Young Girl Reading, or The Reader (La Liseuse), is an 18th-century oil painting by Jean-Honoré Fragonard. It depicts an unidentified girl seated in profile, wearing a lemon yellow dress with white ruff collar and cuffs and purple ribbons, and reading from a small book held in her right hand. The painting is in the National Gallery of Art in Washington, DC.

== History ==
Jean-Honoré Fragonard had an extensive career. After he won the 1753 Prix de Rome with a painting titled Jeroboam Sacrificing to Idols, he became one of the foremost French painters in the Rococo style, which was filled with light colors, asymmetrical designs, and curved, natural forms. The Rococo style emerged in Paris during the eighteenth century, more specifically during the reign of Louis XV, when the French upper class experienced a new social and intellectual freedom. As Petra ten-Doesschate Chu stated, "Aristocrats and wealthy bourgeois focused on play and pleasure. Grace and wit were prized in social interactions. A new intellectual curiosity gave rise to a healthy skepticism toward well-worn truths." Fragonard was most drawn to the playful lives and loves of the aristocratic youth of his day.

The painting was purchased by the National Gallery of Art in Washington, DC in 1961 using funds donated by Ailsa Mellon Bruce, the daughter of Andrew W. Mellon, following her father's death. Ailsa Mellon Bruce was a well-known socialite in Manhattan and gained recognition in the art world from the numerous generous donations she gave to a variety of museums and art programs.

==Painting==
In Young Girl Reading, color helps convey emotion and mood. Fragonard used a typical Rococo color scheme, which consisted of soft, delicate colors and hues of gold. The pillow's violet tint, the darker-toned walls and armrest, and the female subject's rosy-toned skin and bright-yellow dress help create the illusion of warmth and joy, and a sense of sensuality. These bright colors present a strong contrast to the dark background and help the viewer home in on the curves and contours of the female form. Texture is created through Fragonard's loose, but energetic and gestural brushstrokes, as in the frills in the girl's dress. Texture helps create depth and contrast among different elements of the painting—for example, the walls, the dress, and armrest all have different textures created through different styles of brushstrokes.

The work is more a genre painting of an everyday scene than a portrait, and the name of the sitter is not known. X-ray photography has revealed that the canvas originally featured a different head looking towards the viewer, which Fragonard painted over. It is one in a series of quickly executed paintings by Fragonard featuring young girls, known as figures de fantaisie.

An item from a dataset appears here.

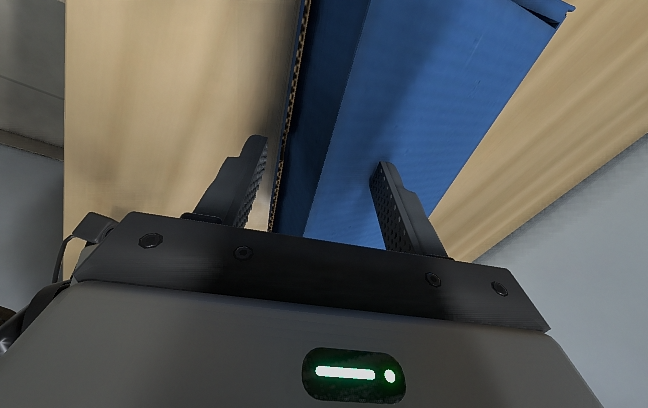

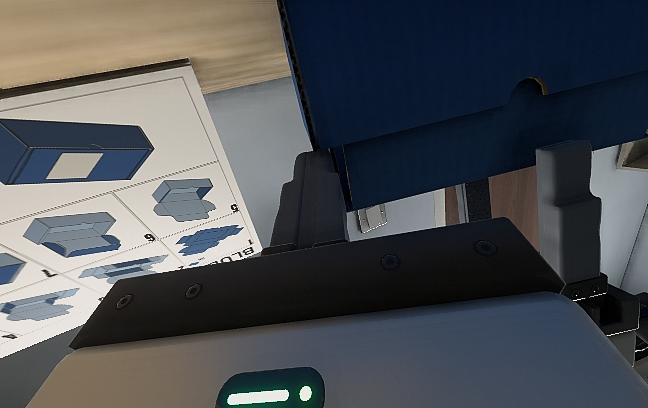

The painting was not a completed academic work, and probably passed through the hands of several collectors and dealers in France. It was owned by surgeon Théodore Tuffier, and came to the US before 1930, when it was in the collection of Alfred W. Erickson in New York, founder of the advertising agency McCann Erickson. It was inherited by his wife Anna Edith McCann Erickson in 1936, and following her death in 1961 it was bought by the National Gallery of Art.